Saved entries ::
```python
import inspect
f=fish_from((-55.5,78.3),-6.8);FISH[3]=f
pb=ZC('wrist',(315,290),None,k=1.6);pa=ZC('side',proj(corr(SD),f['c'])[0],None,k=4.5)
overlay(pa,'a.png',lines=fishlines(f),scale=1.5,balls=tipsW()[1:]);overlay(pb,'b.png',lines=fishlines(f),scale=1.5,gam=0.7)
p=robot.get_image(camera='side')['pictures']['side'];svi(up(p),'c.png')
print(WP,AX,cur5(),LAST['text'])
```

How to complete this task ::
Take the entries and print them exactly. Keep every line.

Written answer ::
```python
import inspect
f=fish_from((-55.5,78.3),-6.8);FISH[3]=f
pb=ZC('wrist',(315,290),None,k=1.6);pa=ZC('side',proj(corr(SD),f['c'])[0],None,k=4.5)
overlay(pa,'a.png',lines=fishlines(f),scale=1.5,balls=tipsW()[1:]);overlay(pb,'b.png',lines=fishlines(f),scale=1.5,gam=0.7)
p=robot.get_image(camera='side')['pictures']['side'];svi(up(p),'c.png')
print(WP,AX,cur5(),LAST['text'])
```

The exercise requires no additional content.